What there is of substantive story is hurried through in this final reel: diagnosis, instant decision for artificial insemination, Bob’s your uncle. Five years and two kids later, everybody’s happy ever after including George, presumably now leaving his wife alone all the time.
Guilty Parents
Image by Manuel Alejandro Leon from Pixabay
Guilty Parents, written and directed with more panache by Jack Townley, structures its plot as a series of flashbacks while a defense attorney (John St. Polis) delivers a plea to a jury about the heroine, who stands accused of “taking a human life”. As with so many of these movies about daughters who go astray, the script blames the uptight mothers who never told them about S-E-X.
The message is in the very title, and it’s spelled out so we won’t miss it in the opening “square-up” crawl, which begins: “Sex ignorance, the black plague of adolescence, continues to augment the mass of innocent youth in the abyss of despair. Shouting from the mountain tops their battle cry of ‘Save our boys and girls’ and deliberately concealing from them the understanding of the mysteries of sex life, the foolhardiness of these bigots remains today, as in other days, one of the pitiful inconsistencies of life.” This goes on for three more paragraphs.
Here’s one of the oodles of movies where 20-somethings play high school kids. In this case, Jean Lacy stars as Helen Mason, a sweet blonde whose marriage manual, lent by a teacher, is plucked from her hands and thrown in the fire by outraged Mama (Isabel La Mal). If only she’d let her daughter read that book, Helen wouldn’t have been dragged to the Pink Elephants “social club” by her sleazy pretty-boy beau (Glen Boles).
“She’s free, white and under 21,” declares the bespectacled and freckled numbskull leading the group like a debauched refugee from the science fair. “How free is she?” asks one of the frisky boys before they all hoot and salivate over her “initiation” via forced striptease in silhouette. Somehow the boyfriend gets her pregnant before instantly leaving the story after pulling a failed “Bonnie and Clyde” robbery–again, all because her mom wouldn’t tell her the facts of life.
Helen flees to the city and puts her baby up for adoption (we assume) before you can say “Jack Robinson”, and then quite a lot more stuff happens in this 66-minute epic crammed with coincidence, poor impulse control, and chorus girls showing their underwear. Events lead to a botched abortion (never quite spelled out) and last-minute surprise twist. Although we’ve seen such material before, especially earlier in this series, Guilty Parents is an engaging piece of exploitation, more immediately so than its main feature.

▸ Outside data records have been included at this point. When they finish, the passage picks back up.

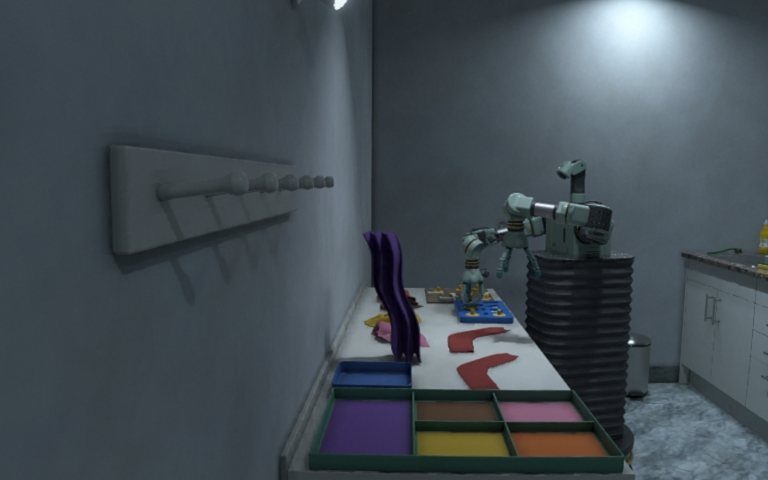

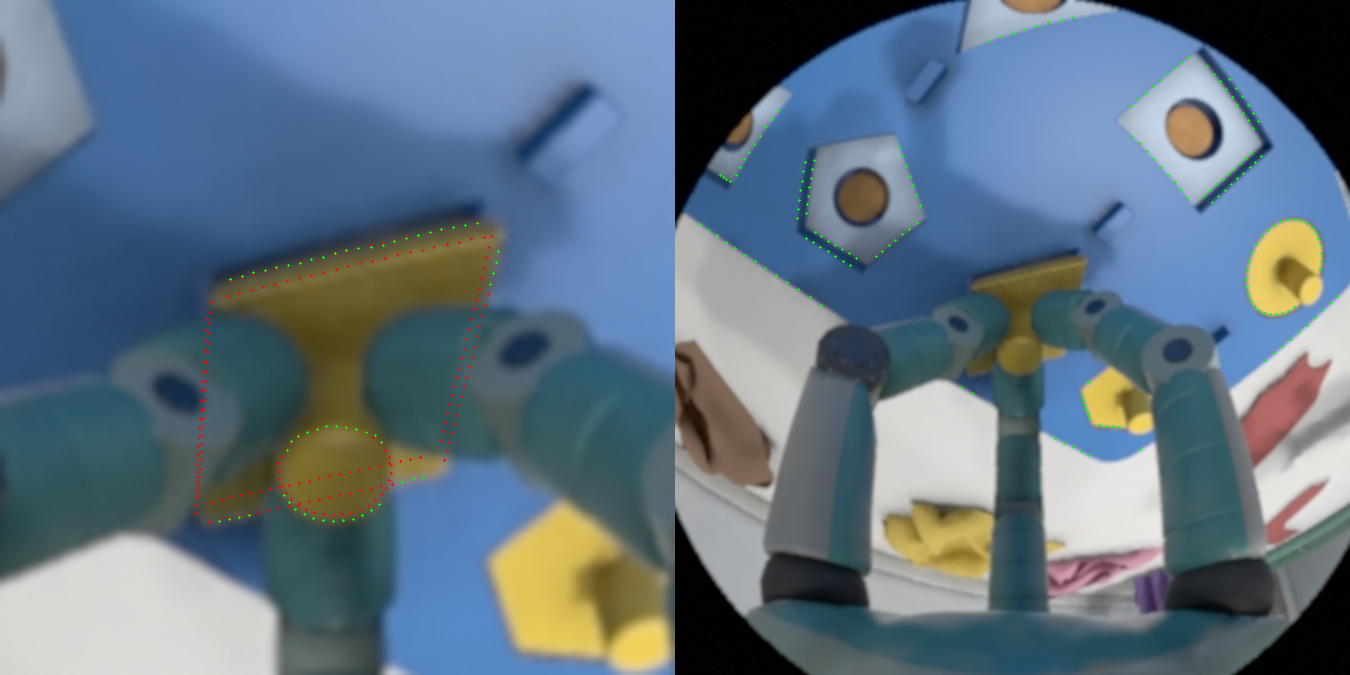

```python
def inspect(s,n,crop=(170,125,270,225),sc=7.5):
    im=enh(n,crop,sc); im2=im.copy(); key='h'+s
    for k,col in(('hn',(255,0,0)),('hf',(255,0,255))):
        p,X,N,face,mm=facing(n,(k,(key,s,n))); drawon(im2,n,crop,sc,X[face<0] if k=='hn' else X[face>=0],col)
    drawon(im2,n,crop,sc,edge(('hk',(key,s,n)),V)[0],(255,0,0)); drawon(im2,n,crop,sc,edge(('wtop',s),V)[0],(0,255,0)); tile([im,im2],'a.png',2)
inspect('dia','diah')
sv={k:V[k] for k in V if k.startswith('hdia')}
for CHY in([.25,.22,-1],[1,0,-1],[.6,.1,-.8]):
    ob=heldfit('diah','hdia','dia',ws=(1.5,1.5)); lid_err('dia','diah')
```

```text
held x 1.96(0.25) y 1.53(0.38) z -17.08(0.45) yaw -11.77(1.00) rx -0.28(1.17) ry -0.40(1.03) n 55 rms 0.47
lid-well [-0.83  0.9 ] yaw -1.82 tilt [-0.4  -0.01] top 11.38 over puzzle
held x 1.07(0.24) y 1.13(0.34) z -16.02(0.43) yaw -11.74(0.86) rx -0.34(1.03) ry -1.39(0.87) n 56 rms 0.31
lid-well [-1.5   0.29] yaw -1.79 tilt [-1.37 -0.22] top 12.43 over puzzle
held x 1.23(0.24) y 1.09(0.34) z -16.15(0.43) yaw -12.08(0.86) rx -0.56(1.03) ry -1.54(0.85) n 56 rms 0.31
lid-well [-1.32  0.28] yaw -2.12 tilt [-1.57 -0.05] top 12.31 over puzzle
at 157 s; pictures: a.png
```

Its cast is also more interesting. Donald Keith and Gertrude Astor were silent stars who still had presence, and we can only wish their parts had been bigger. Boles was on his way to a Broadway career and finally a doctorate in psychology. He’d played a similarly bad boyfriend in the same year’s The Road to Ruin (directed by Dorothy Davenport and Melville Shyer), which would be a more appropriate co-feature. Friend Tim Steffens of his wrote an appreciation of his life, “Remembering Glen Boles: A Tribute“.
Most importantly, Lacy carries her heroine well, or at least with professional competence. According to her IMDB bio, she went on to a serious career as a pioneer in women’s radio and TV programs. That’s two stars of this film who went on to lengthy careers. They had to start somewhere.